Opponents say changes would cripple judicial independence, foster corruption, set back minority rights.
Netanyahu, who is on trial for corruption, has made the legal changes the centrepiece of his new government’s agenda and the surging opposition to them is presenting an early challenge for the Israeli leader.
Netanyahu’s comments on Sunday came after opponents of the plan held nationwide protests on Saturday.
They say it would cripple judicial independence, foster corruption, set back minority rights and deprive Israel’s courts of credibility that helps fend off war crimes charges abroad.
The proposed changes have sparked an outcry from the Supreme Court’s top justice, who in rare public criticism called the proposed changes an “unbridled attack on the justice system”.
The country’s attorney general has also spoken out against the plan, as have many of her predecessors.
Despite the opposition, Netanyahu told a meeting of his Cabinet that voters cast their ballots in the November elections in support of his campaign promise to modify the justice system.
“We will complete legislating the reforms in a way that will correct what needs correcting, will totally protect individual rights and will restore the public’s faith in the justice system that so much requires this reform,” Netanyahu said.
There have been calls in the past to reform Israel’s justice system, which was given greater clout in the 1990s and has been seen since by critics as being too interventionist in the process of lawmaking.
But the sweeping changes sought by Netanyahu’s justice minister have raised the alarm among opponents who see them as a death knell to Israel’s system of checks and balances and in turn, its democracy.
Netanyahu and his allies see the changes as a way to ease the process of governance and recalibrate what they say is an imbalance between the country’s executive and judicial branches.
Critics say the changes could help Netanyahu evade conviction in his corruption trial, or make the trial disappear altogether. Netanyahu denies any wrongdoing.
‘Profound disagreement’
Netanyahu heads a government of ultranationalist and ultra-Orthodox parties who at times in the past have seen their agendas thwarted by Supreme Court decisions or unfavourable counsel by government legal advisers.
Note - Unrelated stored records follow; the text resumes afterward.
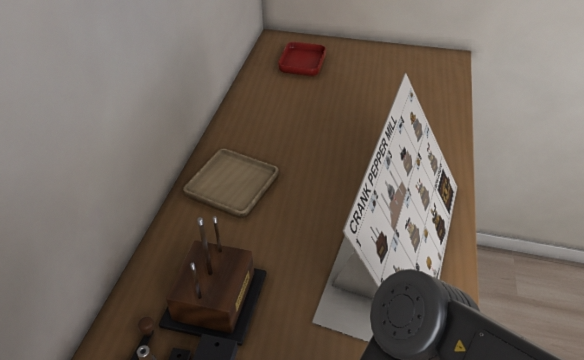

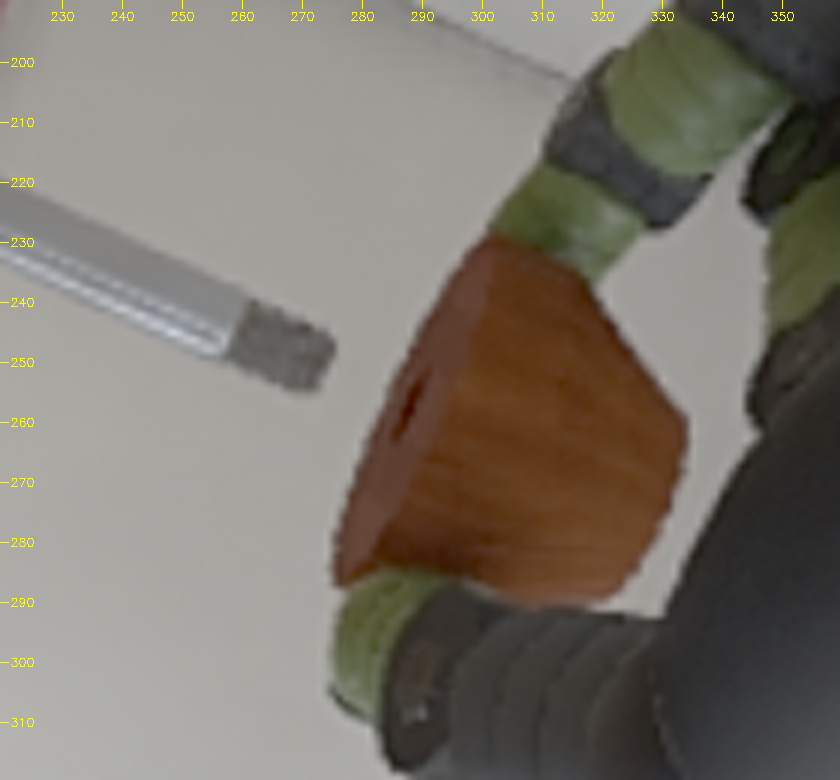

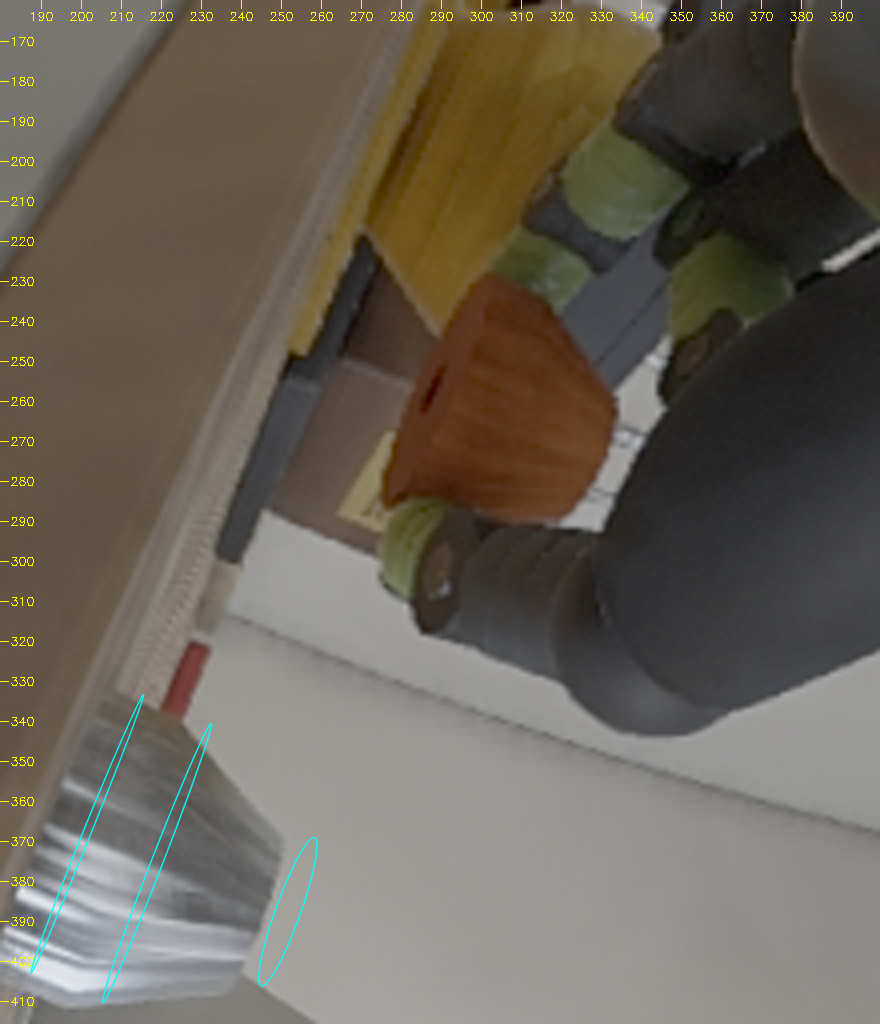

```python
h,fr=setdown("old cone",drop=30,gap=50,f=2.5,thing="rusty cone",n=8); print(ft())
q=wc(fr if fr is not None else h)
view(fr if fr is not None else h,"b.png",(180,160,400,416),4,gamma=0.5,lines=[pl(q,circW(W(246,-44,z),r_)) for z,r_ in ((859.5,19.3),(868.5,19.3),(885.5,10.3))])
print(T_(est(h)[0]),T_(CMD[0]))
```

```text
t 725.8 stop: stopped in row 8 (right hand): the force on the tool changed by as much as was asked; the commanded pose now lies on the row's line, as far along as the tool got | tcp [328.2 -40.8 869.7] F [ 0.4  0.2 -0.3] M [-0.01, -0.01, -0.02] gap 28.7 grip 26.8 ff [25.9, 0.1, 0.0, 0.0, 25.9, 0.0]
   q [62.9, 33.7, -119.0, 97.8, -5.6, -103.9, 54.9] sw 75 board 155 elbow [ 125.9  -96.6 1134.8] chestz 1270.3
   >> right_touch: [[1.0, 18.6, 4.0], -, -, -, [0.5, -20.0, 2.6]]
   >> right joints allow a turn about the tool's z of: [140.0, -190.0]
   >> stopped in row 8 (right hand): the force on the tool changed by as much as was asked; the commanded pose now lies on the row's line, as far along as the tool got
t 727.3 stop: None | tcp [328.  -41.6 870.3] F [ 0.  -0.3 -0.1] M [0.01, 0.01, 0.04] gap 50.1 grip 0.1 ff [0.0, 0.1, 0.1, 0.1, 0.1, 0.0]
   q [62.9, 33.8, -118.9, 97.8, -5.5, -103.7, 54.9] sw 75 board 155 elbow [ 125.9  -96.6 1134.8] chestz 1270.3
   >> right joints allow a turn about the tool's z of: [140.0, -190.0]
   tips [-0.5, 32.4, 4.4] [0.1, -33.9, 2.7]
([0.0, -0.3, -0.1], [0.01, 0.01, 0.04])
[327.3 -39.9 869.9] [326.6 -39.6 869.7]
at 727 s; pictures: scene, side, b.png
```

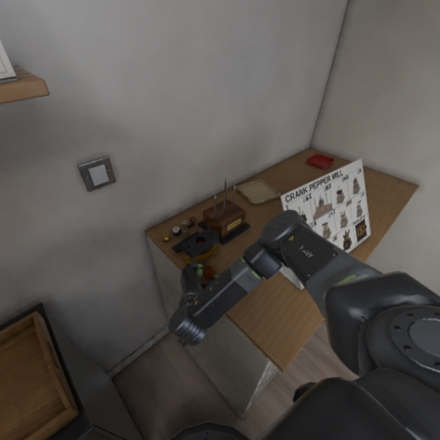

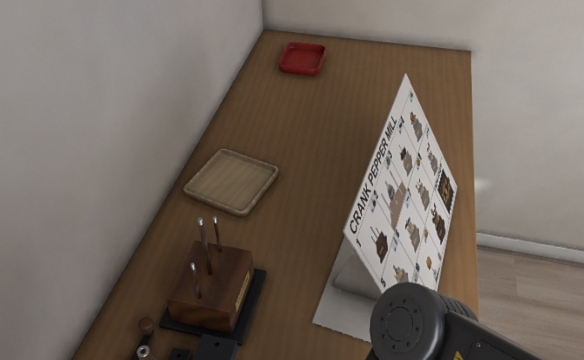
That prompted them to make sure the legal changes were a top priority during negotiations to form the government. Netanyahu, eager to return to power under the shadow of his corruption trial, appeared inclined to be generous to his partners in the talks.
Among those concessions was a promise to make Avi Maoz, head of a small religious ultranationalist party who has repeatedly spouted anti-LGBTQ rhetoric, in charge of certain educational programs. The Cabinet approved the pledge on Sunday, despite an outcry from mayors and Israeli parents when it was initially discussed.
Meanwhile, Israel’s president warned on Sunday that the country faced a “historic constitutional crisis” over the contested judicial reform plan, and said he was mediating between the relevant parties.
“We are in the grips of a profound disagreement that is tearing our nation apart. This conflict worries me deeply, as it worries many across Israel and the [Jewish] Diaspora,” President Isaac Herzog said in a statement.
Herzog, whose post lacks executive powers and is designed to unify an often fractious Israeli society, said he was “working full time, by every means, making nonstop efforts with the relevant parties, with the aim of creating wide-reaching, attentive, and respectful discussion and dialogue”.